27 May 2012

Book Review: The Buddha in the Attic

Julie Otsuka


Have been so busy writing a column and book reviews, have hardly had time to post, but want to keep you up to date on great reading...


National Book Award nominee Julie Otsuka has published a second novel that, like her first, “When the Emperor was Divine” is a slim volume that packs a huge punch. “The Buddha in the Attic” is further example of how powerful a story can be told with few words, and in this case, more like a prose poem.
Told in a first person plural voice, no mean feat of storytelling, the narration represents the many women imported from Japan to San Francisco as what were called “picture brides” at the turn of the 20th century. Although told as if one, we come to understand each individual experience, some horrific, all fascinating. The women of this novel arrived to provide companionship to countryman who had come to build bridges and railroads or mine the land.

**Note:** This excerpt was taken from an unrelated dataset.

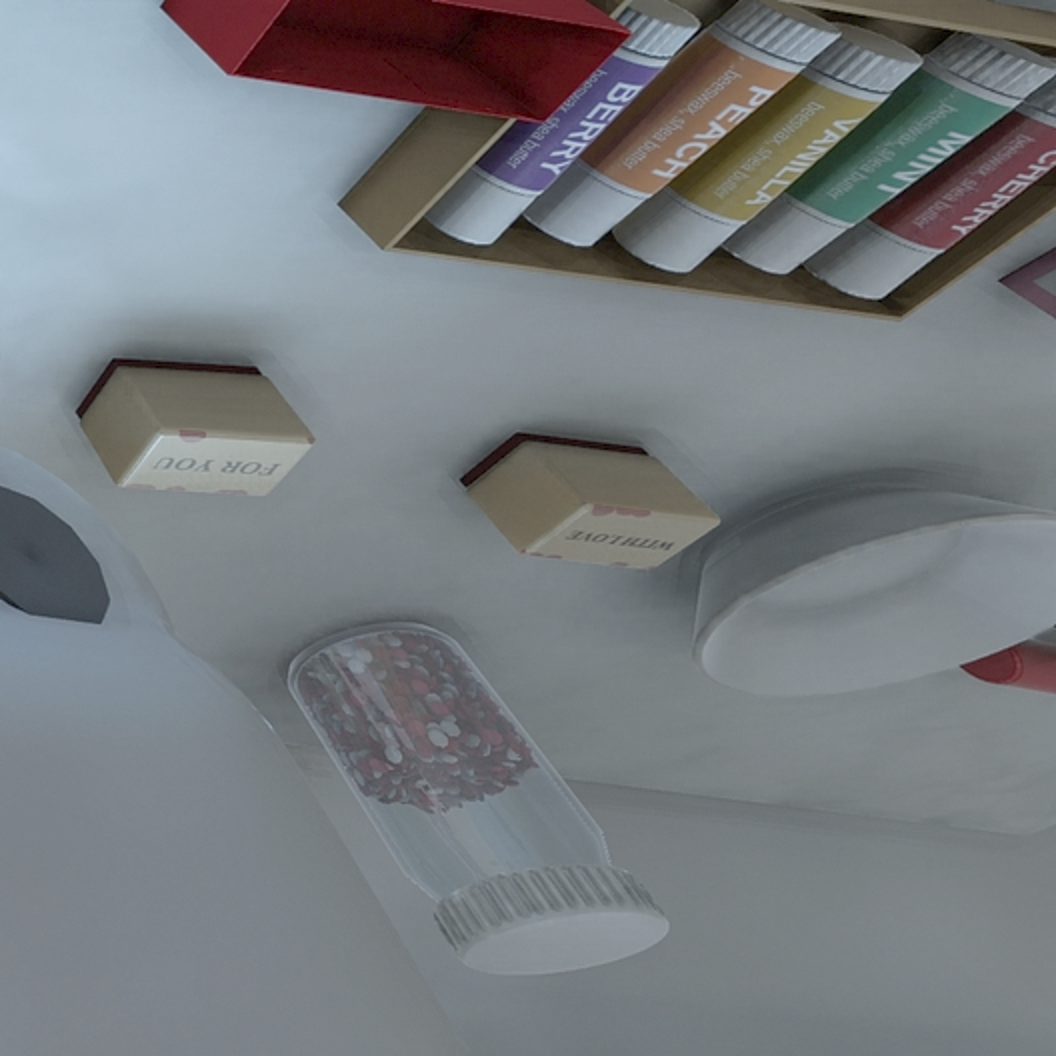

They were completely misled about what to expect, from the aged photos of men no longer young to lifestyles in America. The learned quickly to expect the unexpected.

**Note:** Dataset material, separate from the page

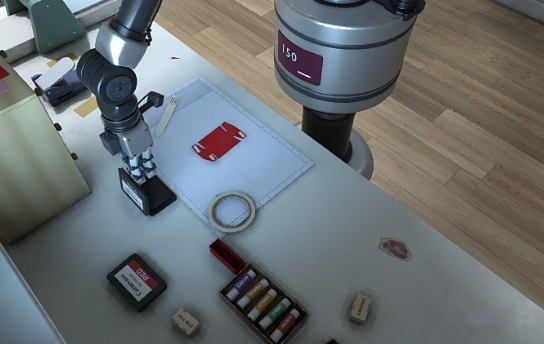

“We gave birth under oak trees, in summer, in 113-degree heat. We gave birth beside woodstoves in one-room shacks on the coldest nights of the year. We gave birth on windy islands in the Delta, six months after we arrived, and the babies were tiny, and translucent, and after three days they died.”
This little novel tells a tale repeatedly told over centuries of immigration to America, a tale perhaps still being told. From the farthest locales, they come to improve their lot in life, to make a better life for their children, to build memories of which they can be proud. However,
from their first long painful journey on a trans-Pacific boat with few amenities, these women bond and share their hopes and expectations, most of which are instantly dashed.

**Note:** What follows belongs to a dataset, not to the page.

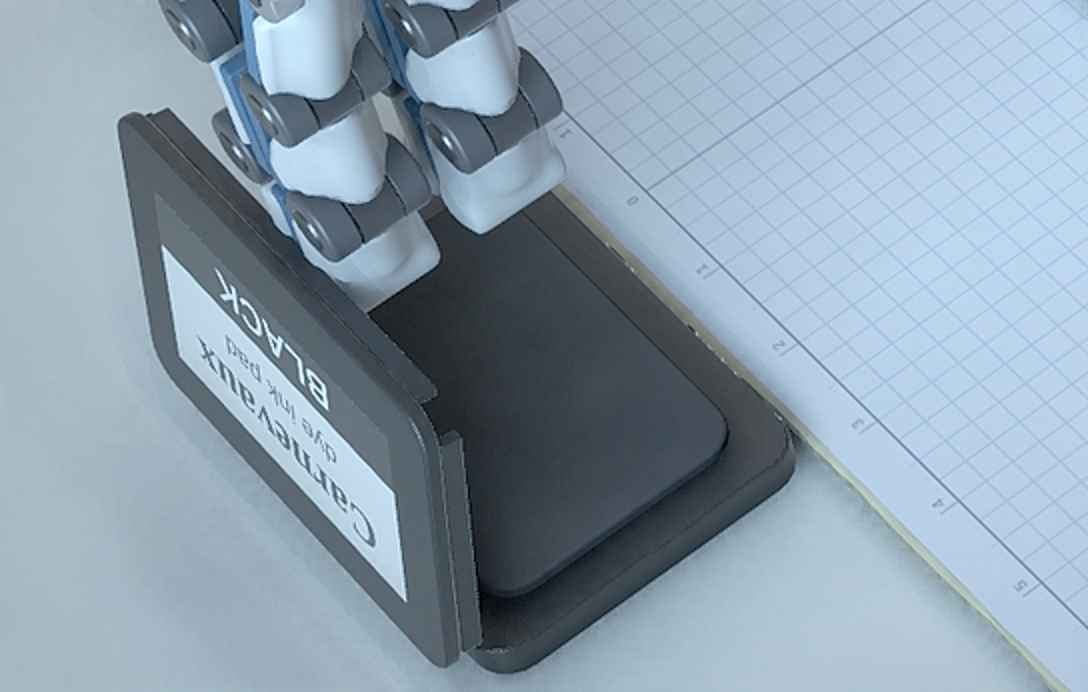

Their tales of hardship and woe are told as if the pieces of quilt sewn together into one larger image. The husbands they were promised are not at all as presented and their lives in America nothing like they imagined and even harder work then they experienced in Japan.
“They admired us for our strong backs and nimble hands. Our stamina. Our discipline. Our docile dispositions. Our unusual ability to tolerate the heat… They said our short stature made us ideally suited for work that required stooping low to the ground. Wherever they put us they were pleased… We were the best breed of worker they had ever hired in their lives.”
In the end, their families would be interned during WWII as potentially dangerous to their American neighbors, and as a final blow, their children reject their Asian heritage in favor of American pop culture.
The truth of their lives is disturbing and moving, the poetry of the language and the strength of the protagonists’ spirits absolutely beautiful to read. Definitely worth your time and also an excellent book group selection.